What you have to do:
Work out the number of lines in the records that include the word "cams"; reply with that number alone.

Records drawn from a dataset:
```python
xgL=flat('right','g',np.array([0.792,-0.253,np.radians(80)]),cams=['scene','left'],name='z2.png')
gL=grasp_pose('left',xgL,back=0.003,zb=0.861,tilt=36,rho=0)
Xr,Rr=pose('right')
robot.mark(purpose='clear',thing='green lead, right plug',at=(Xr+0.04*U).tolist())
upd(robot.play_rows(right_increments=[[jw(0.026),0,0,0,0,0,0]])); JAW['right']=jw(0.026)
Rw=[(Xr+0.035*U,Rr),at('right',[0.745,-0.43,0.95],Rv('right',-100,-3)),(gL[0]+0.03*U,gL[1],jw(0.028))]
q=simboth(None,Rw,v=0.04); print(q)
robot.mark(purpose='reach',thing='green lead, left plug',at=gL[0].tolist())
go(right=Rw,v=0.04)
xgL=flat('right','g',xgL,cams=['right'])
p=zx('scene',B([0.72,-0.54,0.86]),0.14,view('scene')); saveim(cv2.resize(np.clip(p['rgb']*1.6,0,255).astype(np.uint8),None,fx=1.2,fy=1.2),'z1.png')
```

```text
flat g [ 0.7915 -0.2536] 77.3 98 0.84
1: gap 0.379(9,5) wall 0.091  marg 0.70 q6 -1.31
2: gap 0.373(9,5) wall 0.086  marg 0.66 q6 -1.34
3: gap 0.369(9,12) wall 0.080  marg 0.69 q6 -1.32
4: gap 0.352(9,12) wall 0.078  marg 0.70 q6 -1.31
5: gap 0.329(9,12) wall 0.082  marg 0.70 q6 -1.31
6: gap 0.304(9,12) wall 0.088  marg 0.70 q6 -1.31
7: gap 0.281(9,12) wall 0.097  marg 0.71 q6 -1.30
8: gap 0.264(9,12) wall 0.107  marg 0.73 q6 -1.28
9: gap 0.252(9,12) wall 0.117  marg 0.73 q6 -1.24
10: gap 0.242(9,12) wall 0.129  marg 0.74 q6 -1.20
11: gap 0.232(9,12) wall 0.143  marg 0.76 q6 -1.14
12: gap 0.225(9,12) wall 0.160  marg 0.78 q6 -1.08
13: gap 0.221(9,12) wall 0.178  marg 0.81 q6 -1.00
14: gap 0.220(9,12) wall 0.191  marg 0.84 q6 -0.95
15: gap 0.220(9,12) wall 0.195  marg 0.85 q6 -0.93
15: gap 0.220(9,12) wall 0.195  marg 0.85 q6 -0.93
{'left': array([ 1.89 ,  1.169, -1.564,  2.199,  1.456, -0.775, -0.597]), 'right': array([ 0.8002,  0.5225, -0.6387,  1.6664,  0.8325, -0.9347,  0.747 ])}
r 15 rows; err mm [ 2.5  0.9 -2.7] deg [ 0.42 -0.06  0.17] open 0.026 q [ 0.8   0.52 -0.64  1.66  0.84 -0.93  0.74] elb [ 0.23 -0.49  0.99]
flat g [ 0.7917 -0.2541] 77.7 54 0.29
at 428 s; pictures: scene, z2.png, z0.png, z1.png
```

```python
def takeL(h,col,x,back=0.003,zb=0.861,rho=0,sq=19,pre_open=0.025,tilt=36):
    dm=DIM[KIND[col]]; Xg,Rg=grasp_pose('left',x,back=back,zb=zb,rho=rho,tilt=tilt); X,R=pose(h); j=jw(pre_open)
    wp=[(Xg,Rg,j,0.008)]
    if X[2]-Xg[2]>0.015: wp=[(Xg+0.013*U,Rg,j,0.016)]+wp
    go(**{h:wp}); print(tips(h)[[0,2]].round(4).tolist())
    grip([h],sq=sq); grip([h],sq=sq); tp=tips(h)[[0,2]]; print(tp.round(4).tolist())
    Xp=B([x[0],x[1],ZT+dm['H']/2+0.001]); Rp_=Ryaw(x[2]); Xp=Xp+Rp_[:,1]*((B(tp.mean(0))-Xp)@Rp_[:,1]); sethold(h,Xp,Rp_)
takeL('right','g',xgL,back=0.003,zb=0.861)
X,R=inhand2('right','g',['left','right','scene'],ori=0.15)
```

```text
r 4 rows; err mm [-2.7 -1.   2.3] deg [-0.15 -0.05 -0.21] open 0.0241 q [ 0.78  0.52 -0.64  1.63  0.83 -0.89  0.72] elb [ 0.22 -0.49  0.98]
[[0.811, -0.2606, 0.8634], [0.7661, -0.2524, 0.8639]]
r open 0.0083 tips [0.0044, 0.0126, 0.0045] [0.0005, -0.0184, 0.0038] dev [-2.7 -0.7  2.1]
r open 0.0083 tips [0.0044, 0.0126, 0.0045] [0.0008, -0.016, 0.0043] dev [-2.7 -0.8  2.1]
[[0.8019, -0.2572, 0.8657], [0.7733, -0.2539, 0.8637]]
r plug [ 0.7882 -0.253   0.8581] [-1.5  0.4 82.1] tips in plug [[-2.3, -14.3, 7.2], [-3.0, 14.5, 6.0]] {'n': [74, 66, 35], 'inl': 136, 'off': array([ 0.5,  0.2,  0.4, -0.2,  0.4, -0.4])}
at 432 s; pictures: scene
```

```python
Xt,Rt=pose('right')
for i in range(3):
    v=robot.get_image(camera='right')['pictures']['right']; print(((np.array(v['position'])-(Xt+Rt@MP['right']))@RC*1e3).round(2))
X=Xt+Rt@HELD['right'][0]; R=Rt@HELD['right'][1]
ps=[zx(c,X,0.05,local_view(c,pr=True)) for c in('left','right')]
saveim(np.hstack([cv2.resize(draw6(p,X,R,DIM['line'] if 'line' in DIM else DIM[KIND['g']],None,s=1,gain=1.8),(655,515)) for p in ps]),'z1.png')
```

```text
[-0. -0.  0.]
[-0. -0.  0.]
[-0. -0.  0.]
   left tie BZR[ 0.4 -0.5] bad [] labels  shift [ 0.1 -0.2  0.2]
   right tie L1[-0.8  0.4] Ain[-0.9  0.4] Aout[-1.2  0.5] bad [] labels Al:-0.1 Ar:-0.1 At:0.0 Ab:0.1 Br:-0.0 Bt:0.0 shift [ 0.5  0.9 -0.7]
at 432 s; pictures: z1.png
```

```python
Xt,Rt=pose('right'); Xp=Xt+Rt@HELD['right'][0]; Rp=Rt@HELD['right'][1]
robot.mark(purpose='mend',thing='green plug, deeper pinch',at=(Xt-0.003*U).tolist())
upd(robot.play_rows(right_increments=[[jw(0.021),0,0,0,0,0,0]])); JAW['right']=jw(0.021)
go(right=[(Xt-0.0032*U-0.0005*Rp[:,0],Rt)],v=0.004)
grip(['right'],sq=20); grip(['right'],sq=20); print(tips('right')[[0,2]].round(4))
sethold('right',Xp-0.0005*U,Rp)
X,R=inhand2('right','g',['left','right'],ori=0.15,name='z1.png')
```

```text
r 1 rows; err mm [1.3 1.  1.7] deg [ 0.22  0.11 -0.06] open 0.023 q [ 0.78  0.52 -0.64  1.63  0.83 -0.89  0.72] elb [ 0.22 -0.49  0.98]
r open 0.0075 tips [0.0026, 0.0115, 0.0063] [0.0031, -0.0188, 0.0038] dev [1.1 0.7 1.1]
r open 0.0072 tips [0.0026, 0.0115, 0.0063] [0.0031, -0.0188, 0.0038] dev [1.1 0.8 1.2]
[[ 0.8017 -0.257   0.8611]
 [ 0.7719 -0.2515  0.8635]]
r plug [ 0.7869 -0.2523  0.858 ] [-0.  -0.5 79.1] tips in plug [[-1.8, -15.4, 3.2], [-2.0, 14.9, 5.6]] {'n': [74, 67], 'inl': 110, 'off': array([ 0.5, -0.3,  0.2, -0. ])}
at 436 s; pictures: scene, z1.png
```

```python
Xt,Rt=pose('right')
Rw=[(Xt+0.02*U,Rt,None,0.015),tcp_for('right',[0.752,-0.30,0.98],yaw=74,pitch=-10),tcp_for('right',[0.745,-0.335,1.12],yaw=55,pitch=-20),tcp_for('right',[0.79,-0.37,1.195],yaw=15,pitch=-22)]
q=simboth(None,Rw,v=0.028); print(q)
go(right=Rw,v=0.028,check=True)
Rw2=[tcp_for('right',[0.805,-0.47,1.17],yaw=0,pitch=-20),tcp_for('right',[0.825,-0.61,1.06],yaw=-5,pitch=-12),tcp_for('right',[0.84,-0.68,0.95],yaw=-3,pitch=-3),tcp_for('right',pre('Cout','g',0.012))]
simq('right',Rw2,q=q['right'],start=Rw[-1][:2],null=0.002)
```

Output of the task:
2